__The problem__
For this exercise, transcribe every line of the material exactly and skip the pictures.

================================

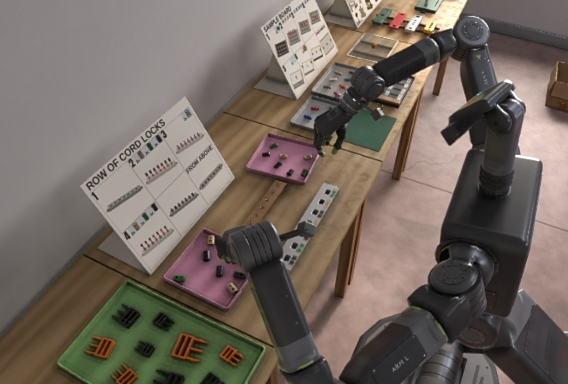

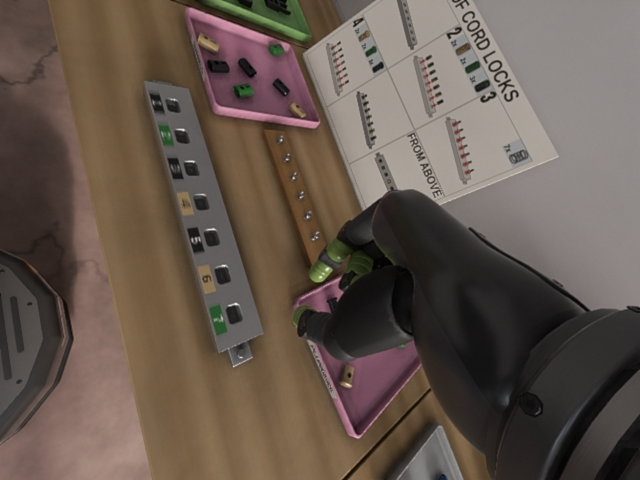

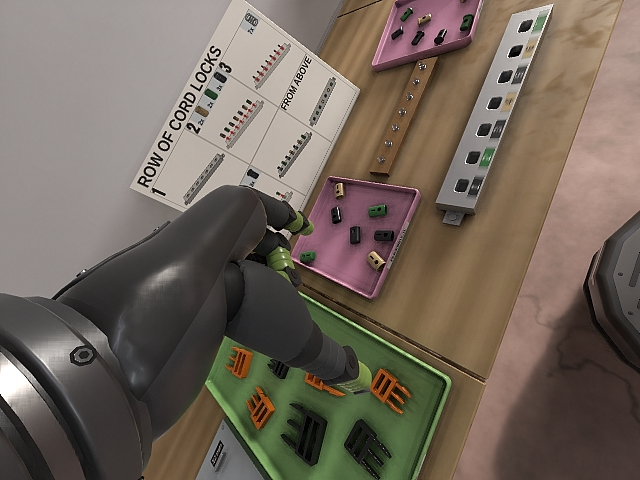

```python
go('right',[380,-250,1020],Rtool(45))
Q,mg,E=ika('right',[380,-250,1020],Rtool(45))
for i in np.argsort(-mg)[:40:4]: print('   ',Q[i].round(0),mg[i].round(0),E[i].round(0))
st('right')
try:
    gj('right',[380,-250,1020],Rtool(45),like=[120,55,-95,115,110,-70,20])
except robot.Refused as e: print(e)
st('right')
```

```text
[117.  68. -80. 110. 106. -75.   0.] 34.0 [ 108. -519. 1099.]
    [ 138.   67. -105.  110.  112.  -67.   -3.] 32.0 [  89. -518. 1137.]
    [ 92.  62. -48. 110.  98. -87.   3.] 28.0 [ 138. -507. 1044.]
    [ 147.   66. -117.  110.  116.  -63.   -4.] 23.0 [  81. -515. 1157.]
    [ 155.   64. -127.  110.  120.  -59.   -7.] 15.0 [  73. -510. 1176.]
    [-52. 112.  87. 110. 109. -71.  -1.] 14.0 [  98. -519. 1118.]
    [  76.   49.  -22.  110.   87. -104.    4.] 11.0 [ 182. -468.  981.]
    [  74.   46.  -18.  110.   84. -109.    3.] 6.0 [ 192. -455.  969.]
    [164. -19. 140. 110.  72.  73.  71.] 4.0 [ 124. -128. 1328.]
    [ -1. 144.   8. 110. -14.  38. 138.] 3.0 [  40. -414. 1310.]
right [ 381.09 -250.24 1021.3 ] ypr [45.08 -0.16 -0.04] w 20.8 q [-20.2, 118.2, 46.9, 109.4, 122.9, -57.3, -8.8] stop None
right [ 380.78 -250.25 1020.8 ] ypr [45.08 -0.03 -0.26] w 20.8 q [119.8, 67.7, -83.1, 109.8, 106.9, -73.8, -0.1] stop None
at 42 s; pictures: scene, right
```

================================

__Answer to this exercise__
```python
go('right',[380,-250,1020],Rtool(45))
Q,mg,E=ika('right',[380,-250,1020],Rtool(45))
for i in np.argsort(-mg)[:40:4]: print('   ',Q[i].round(0),mg[i].round(0),E[i].round(0))
st('right')
try:
    gj('right',[380,-250,1020],Rtool(45),like=[120,55,-95,115,110,-70,20])
except robot.Refused as e: print(e)
st('right')
```

```text
[117.  68. -80. 110. 106. -75.   0.] 34.0 [ 108. -519. 1099.]
    [ 138.   67. -105.  110.  112.  -67.   -3.] 32.0 [  89. -518. 1137.]
    [ 92.  62. -48. 110.  98. -87.   3.] 28.0 [ 138. -507. 1044.]
    [ 147.   66. -117.  110.  116.  -63.   -4.] 23.0 [  81. -515. 1157.]
    [ 155.   64. -127.  110.  120.  -59.   -7.] 15.0 [  73. -510. 1176.]
    [-52. 112.  87. 110. 109. -71.  -1.] 14.0 [  98. -519. 1118.]
    [  76.   49.  -22.  110.   87. -104.    4.] 11.0 [ 182. -468.  981.]
    [  74.   46.  -18.  110.   84. -109.    3.] 6.0 [ 192. -455.  969.]
    [164. -19. 140. 110.  72.  73.  71.] 4.0 [ 124. -128. 1328.]
    [ -1. 144.   8. 110. -14.  38. 138.] 3.0 [  40. -414. 1310.]
right [ 381.09 -250.24 1021.3 ] ypr [45.08 -0.16 -0.04] w 20.8 q [-20.2, 118.2, 46.9, 109.4, 122.9, -57.3, -8.8] stop None
right [ 380.78 -250.25 1020.8 ] ypr [45.08 -0.03 -0.26] w 20.8 q [119.8, 67.7, -83.1, 109.8, 106.9, -73.8, -0.1] stop None
at 42 s; pictures: scene, right
```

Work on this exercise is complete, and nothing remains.